Uncompromised observation of cause and effect leads to scientific rigour over time, however, vested interests want absolute proof as opposed to risk considerations with foolish arguments and marketing to protect profits an face saving: a stupid and idiotic way of dealing with health

Bruce Lanphear's avatar

Thank you Richard. I would add that this behavior is short-sighted and, at times, sociopathic. We shouldn’t expect large corporations to voluntarily change practices that increase profits, but we should expect government agencies to do a far better job of protecting the public.

Dr. Bob Abell's avatar

I believe we SHOULD expect large corporation to be honest and to work for the good of both workers and customers. That was part of the tenants of Keynesian economics. Speaking of "causal" you can trace the increasing wealth inequity back to Milton Friedman economics that arose in the 1960's.

Ken Fisher's avatar

"But when epidemiologists document higher risks of cancer, autism, or cardiovascular disease linked to toxic chemicals or pollution, skepticism hardens into paralysis. Why?"

Bruce Lanphear's avatar

Thank you Ken. Cheers from Bowen Island.

Bob Wright's avatar

Well said.

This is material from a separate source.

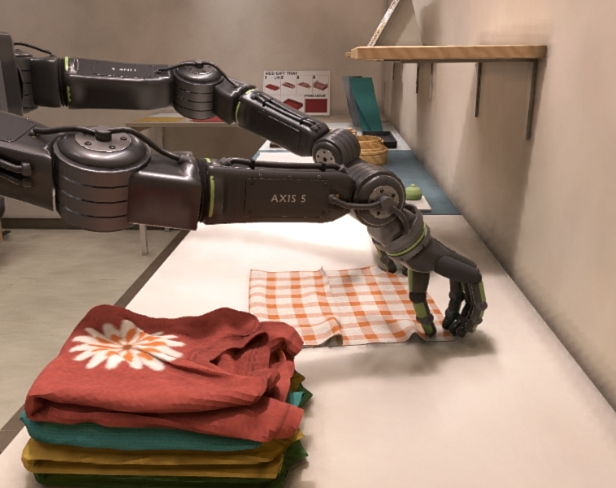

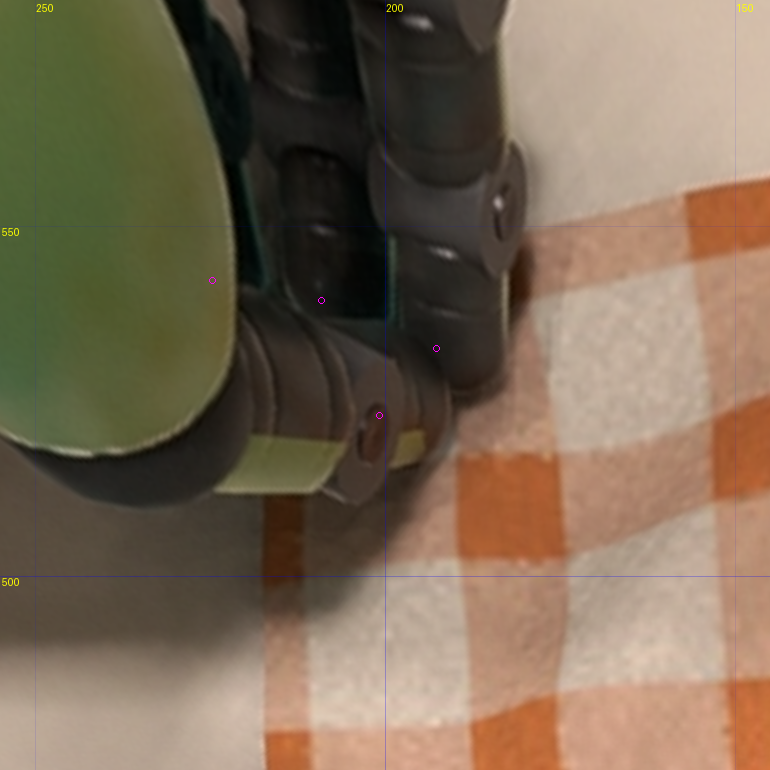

Noncorrelational human studies are an impossible barrier to breach when studying if something is toxic. They would be unethical. You can’t randomize people to lead exposure vs control for example. This point is left unsaid by critics of Epidemiology. Correlation is all we will ever have, so we need to accept these findings when replicated.

Chris Neurath's avatar

Another great article. And I love that the header image seems to echo the "See no evil, hear no evil, speak no evil" cartoons. That's a good summary of the denialism about environmental health harm evidence that vested interests have promoted for years. Was that an intentional reference or just accidental?

Dr. Bob Abell's avatar

I am surprised you did not mention Hill's criteria. This is a systematic approach leading from correlation to causation that should and can almost always be applied. The Seneff studies on glyphosate were time series correlations over a long period (20 years) for example. As for sociopathic - clearly! Andrew Harvey, in his book "The Hope", told of a meeting initiated by the head of a major agribiz company in the mid '90s. The CEO said "My company knows the devastation we are causing to thousands of lives. I don't care" I quoted Harvey (with permission) in my book on wealth inequality, "Gush Up".